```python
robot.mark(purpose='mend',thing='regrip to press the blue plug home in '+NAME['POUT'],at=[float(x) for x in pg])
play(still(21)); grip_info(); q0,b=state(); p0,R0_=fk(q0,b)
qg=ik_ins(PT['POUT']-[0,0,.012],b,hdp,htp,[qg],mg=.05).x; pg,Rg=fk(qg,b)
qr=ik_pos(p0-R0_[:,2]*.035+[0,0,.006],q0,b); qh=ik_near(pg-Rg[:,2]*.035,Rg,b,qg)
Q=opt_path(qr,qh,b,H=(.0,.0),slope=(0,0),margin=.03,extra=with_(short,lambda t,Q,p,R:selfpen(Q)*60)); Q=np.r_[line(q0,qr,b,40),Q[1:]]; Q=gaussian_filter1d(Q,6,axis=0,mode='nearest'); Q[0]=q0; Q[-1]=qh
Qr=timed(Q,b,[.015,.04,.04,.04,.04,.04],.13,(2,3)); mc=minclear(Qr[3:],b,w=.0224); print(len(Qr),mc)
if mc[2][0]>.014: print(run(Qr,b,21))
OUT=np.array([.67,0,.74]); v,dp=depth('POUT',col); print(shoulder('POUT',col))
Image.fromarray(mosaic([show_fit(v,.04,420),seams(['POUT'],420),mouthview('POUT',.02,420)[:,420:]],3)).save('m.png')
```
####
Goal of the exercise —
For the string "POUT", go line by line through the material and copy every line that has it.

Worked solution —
robot.mark(purpose='mend',thing='regrip to press the blue plug home in '+NAME['POUT'],at=[float(x) for x in pg])
qg=ik_ins(PT['POUT']-[0,0,.012],b,hdp,htp,[qg],mg=.05).x; pg,Rg=fk(qg,b)
OUT=np.array([.67,0,.74]); v,dp=depth('POUT',col); print(shoulder('POUT',col))
Image.fromarray(mosaic([show_fit(v,.04,420),seams(['POUT'],420),mouthview('POUT',.02,420)[:,420:]],3)).save('m.png')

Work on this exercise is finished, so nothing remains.